3. Attributes: The thunk is typically marked always_inline to encourage the optimizer to remove the indirection. It is given a predictable mangled name based on the original function’s mangled name plus a suffix.

The Carbon call site then calls the thunk instead of the original C++ function.

Parameter and return value handling

• Arguments: When calling a C++ function (directly or by way of a thunk), Carbon arguments undergo implicit conversions as needed to match the parameter types determined by overload resolution. For calls requiring a thunk, additional conversions might occur at the call site (for example, taking the address of an object to pass by pointer to the thunk) and within the thunk (for example, loading the object from the pointer).
• Return Values: If the C++ function returns void, the Carbon call expression has type (). If it returns a simple type directly, the Carbon call has the corresponding mapped Carbon type. If the C++ function uses a return slot, the Carbon call is modeled as initializing the storage designated by the return slot argument (often a temporary created at the call site), and the overall call expression typically results in the initialized value.

Member function calls

• Instance Methods: When object.CppMethod() is called, object becomes the implicit this argument. Clang’s overload resolution handles the qualification (for example, const). The this pointer is passed as the first argument, either directly or to the thunk.
• Static Methods: Calls like CppClass::StaticMethod() are treated like free function calls; no this pointer is involved.

Operator calls

Calls to overloaded C++ operators are handled similarly to function calls. Carbon identifies the operator call, looks up potential C++ operator functions (both member and non-member), and uses Clang’s overload resolution to select the best candidate. Thunks may be generated if required by the selected operator function’s ABI.

Rationale

• Leverages Clang: Reusing Clang’s overload resolution avoids reimplementing complex C++ rules and ensures consistency.
• Performance: Direct calls are used when possible. Thunks are designed to be minimal and aggressively inlined, minimizing overhead.
• Correctness: Thunks handle ABI mismatches systematically, ensuring correct data marshalling between Carbon and C++.
• Developer Experience: Aims for C++ calls to feel natural in Carbon, hiding much of the complexity of ABI bridging.
• Interop Goal: Directly supports the core goal of seamless C++ interoperability.

Alternatives considered

Require manual C++ wrappers

Instead of generating thunks automatically, Carbon could require developers to write C++ wrapper functions with simple C-like ABIs for any C++ function whose ABI doesn’t directly match Carbon’s expectations.

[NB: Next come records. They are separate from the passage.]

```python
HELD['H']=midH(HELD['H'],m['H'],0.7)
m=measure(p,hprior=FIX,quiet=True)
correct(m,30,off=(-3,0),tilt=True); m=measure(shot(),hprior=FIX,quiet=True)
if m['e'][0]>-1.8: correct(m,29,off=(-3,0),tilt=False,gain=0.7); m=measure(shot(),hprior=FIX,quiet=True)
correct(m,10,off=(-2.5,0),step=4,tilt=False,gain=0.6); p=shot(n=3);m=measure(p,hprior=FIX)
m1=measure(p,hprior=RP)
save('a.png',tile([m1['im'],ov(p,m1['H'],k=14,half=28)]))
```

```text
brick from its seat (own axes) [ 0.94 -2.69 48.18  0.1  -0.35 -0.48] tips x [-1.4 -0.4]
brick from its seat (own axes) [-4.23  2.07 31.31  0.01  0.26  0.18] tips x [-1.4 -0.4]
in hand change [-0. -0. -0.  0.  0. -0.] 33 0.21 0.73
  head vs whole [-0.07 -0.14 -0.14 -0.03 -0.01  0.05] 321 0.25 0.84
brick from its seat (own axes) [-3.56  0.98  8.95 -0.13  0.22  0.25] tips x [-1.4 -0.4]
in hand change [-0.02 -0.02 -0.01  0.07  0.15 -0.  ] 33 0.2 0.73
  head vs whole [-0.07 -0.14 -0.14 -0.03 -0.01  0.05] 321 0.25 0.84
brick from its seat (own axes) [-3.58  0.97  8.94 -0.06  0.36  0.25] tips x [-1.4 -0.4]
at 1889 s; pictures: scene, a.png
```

• Rejected because: This places a significant burden on the developer, increases boilerplate, hinders rapid iteration, and makes C++ libraries feel less integrated. It violates the goal of minimizing bridge code.

Mandate Carbon ABI compatibility with C++

Carbon could define its types and calling conventions to always match a specific C++ ABI (for example, Itanium).

• Rejected because: This would heavily constrain Carbon’s own evolution and design choices. It wouldn’t solve the problem entirely, as C++ ABIs themselves vary (for example, between platforms, compilers, or even libraries like libc++ vs libstdc++ for string_view). It conflicts with the goal of software and language evolution.